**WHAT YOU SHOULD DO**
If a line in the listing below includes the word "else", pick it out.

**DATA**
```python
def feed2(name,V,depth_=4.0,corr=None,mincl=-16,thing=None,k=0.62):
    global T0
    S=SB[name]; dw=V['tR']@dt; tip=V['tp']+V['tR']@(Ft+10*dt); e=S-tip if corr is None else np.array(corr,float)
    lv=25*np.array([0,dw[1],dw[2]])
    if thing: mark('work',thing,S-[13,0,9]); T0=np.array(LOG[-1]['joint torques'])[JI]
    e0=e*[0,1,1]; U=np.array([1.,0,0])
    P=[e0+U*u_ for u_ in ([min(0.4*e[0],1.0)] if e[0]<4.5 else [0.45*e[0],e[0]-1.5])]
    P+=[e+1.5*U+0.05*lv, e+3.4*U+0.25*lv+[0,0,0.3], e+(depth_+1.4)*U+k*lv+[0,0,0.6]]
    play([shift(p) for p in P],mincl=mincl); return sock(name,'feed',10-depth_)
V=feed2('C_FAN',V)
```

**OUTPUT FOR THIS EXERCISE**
    S=SB[name]; dw=V['tR']@dt; tip=V['tp']+V['tR']@(Ft+10*dt); e=S-tip if corr is None else np.array(corr,float)
    P=[e0+U*u_ for u_ in ([min(0.4*e[0],1.0)] if e[0]<4.5 else [0.45*e[0],e[0]-1.5])]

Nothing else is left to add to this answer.